What could Johann Sebastian Bach, Wolfgang Amadeus Mozart, Franz Schubert, Gustav Mahler and Auguste Descarries possibly have in common? All these composers had at least one unfinished opus, which in some cases was completed by others. This is still a trend today. Russian-born Canadian composer Aleksey Shegolev was recently asked by the Auguste Descarries Musical Association(ADMAD) to complete the Quartet for violin, viola, cello and piano written by the Québec composer, who died in 1958. This project was the subject of a lecture by Shegolev last May. The Quartet will be premiered on October 30 at Montréal Museum of Fine Arts’ Bourgie Hall.

Auguste Descarries, a composer worth discovering

Although still relatively unknown, Québec pianist and composer Auguste Descarries cannot be left out of Québec’s musical history.
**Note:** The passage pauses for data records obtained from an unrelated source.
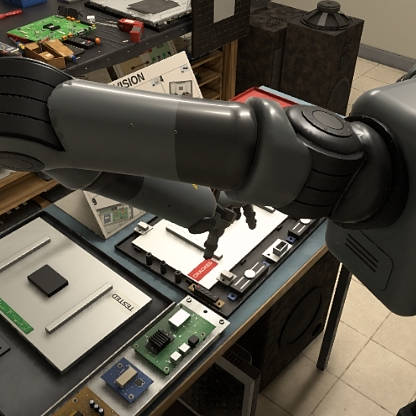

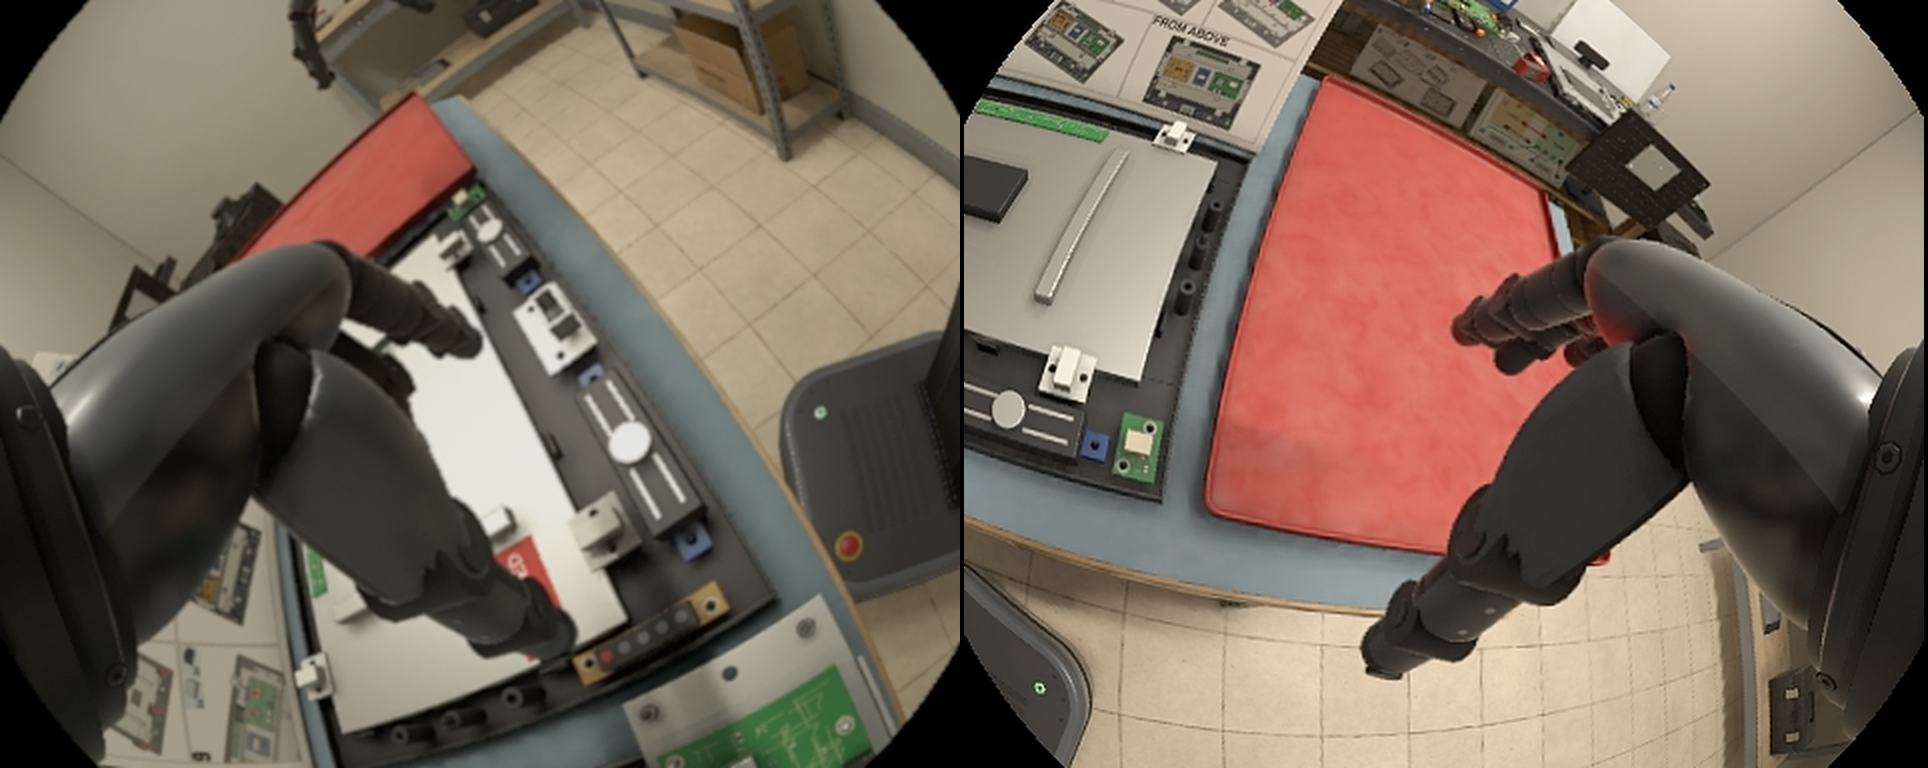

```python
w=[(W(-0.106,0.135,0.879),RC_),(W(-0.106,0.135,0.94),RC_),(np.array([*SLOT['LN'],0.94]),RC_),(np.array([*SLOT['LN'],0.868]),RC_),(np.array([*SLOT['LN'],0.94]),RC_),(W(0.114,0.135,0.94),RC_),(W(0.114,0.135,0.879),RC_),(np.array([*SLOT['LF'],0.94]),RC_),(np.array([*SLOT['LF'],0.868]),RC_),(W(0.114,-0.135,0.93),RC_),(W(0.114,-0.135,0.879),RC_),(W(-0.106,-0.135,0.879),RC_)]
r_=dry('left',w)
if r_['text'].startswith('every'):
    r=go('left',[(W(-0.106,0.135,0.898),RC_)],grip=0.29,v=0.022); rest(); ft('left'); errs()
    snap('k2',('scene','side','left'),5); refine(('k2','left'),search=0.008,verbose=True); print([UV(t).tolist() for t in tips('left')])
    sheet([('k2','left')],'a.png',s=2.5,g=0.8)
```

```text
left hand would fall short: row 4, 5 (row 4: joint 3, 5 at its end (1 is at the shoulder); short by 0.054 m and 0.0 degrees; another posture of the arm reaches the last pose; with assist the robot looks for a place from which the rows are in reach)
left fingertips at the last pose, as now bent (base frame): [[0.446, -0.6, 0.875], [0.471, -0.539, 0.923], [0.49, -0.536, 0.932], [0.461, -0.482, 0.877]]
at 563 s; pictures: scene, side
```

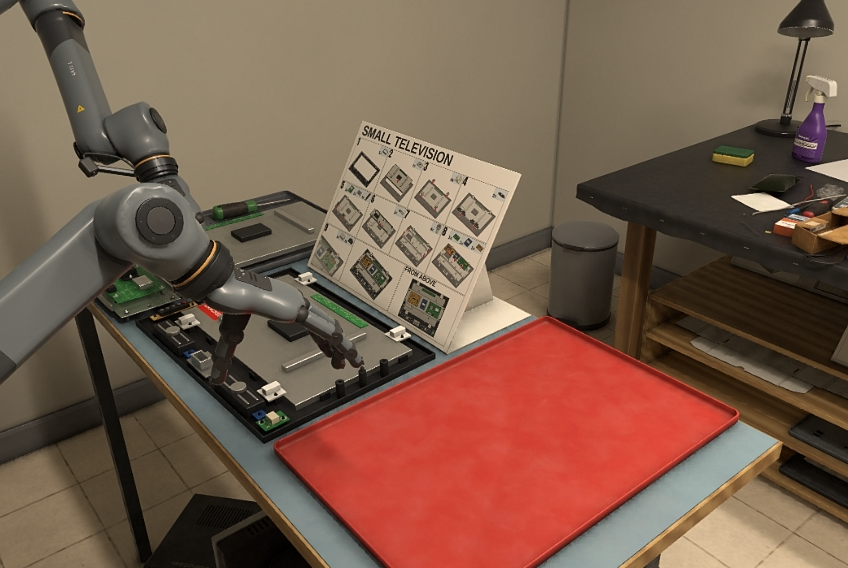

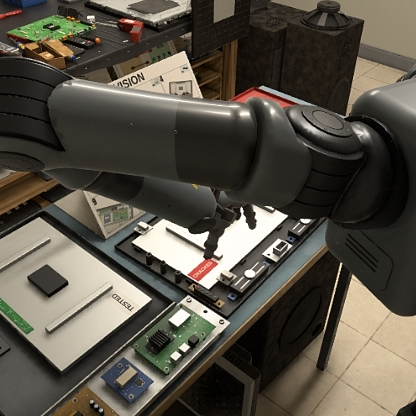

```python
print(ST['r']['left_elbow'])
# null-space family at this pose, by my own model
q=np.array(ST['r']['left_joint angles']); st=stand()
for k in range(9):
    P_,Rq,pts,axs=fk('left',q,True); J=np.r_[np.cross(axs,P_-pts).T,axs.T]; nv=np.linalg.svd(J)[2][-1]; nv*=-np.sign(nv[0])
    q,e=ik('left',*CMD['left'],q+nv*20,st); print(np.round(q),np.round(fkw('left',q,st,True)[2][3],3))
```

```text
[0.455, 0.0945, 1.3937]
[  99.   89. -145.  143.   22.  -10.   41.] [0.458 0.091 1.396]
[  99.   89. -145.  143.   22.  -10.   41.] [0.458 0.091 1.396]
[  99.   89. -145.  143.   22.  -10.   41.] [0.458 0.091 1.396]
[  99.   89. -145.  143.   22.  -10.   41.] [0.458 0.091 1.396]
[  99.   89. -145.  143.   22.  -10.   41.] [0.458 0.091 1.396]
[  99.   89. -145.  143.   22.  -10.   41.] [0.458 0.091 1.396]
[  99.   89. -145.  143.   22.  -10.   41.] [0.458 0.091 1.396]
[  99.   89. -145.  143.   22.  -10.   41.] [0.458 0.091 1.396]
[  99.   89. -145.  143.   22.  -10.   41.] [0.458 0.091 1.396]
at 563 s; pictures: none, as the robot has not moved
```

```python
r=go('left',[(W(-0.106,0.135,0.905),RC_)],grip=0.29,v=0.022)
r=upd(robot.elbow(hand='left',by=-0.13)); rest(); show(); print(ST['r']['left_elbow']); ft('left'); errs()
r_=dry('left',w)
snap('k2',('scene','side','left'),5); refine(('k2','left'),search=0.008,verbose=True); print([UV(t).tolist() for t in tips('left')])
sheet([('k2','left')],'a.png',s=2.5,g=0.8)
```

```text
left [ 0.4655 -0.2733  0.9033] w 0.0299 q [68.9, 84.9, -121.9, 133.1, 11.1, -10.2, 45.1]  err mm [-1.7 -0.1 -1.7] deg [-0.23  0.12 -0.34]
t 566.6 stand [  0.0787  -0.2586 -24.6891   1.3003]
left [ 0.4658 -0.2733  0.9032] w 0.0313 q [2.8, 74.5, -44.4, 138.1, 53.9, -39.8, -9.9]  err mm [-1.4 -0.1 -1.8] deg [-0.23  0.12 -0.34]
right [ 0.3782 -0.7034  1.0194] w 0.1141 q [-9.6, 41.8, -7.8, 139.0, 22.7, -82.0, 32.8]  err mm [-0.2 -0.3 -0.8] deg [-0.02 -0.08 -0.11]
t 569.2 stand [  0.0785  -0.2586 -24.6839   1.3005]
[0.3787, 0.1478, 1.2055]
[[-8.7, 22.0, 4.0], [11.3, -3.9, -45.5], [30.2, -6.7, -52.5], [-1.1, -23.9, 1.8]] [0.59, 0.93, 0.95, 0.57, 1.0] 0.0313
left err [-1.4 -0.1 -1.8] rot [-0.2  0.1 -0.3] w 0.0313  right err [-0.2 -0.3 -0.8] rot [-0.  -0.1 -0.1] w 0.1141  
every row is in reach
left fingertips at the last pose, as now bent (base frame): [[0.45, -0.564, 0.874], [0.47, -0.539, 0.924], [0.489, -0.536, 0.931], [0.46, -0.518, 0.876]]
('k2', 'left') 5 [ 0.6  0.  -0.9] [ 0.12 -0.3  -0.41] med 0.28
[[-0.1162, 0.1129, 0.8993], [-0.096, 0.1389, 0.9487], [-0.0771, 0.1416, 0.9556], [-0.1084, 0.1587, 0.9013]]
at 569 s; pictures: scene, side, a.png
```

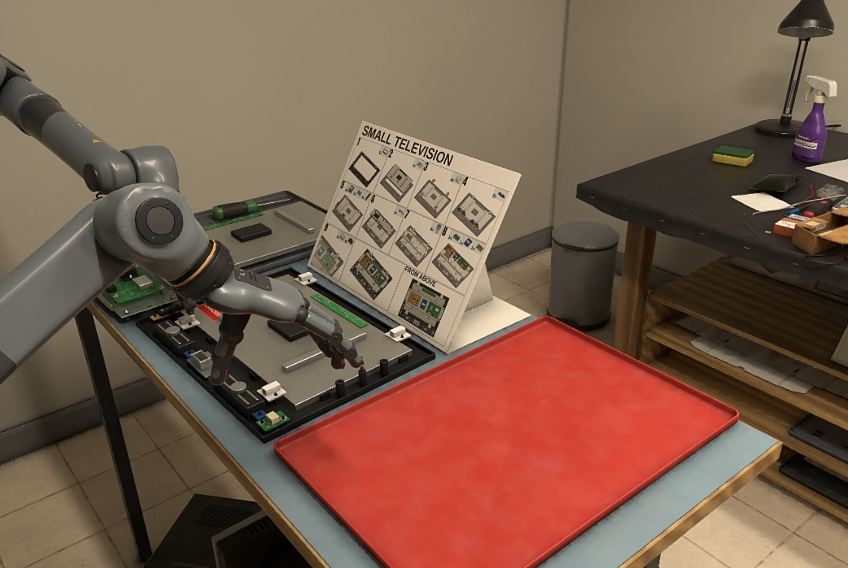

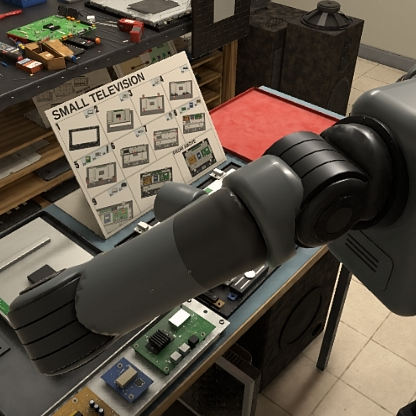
With this in mind, the ADMAD, founded in 2012, took on the mission “to promote the recognition and dissemination of the works of Auguste Descarries”. 1 Their mission is broken down into eight objectives, including “To inventory, locate and gather all the musical works of Auguste Descarries, whether religious or secular music, works for solo, vocal or instrumental ensembles, or works for organ, piano or full orchestra, in order to make a complete critical catalog,”  and to “Promote the dissemination of Auguste Descarries’ musical works.”2 It is within this framework that the Quartet completion project was initiated.

According to Shegolev, who earned a doctorate in composition at Université de Montréal in 2014, Descarries and his compositions are of particular interest for both music lovers and musicians. “This is our heritage,” he says. “You have to play it and love it because it represents our heritage, our culture [...] The French have Debussy, Ravel and Fauré; Russians have The Five and Tchaikovsky; Italians have all those opera masters. And here, we have Rodolphe and André Mathieu, Claude Champagne, Alexis Contant and now, Auguste Descarries.”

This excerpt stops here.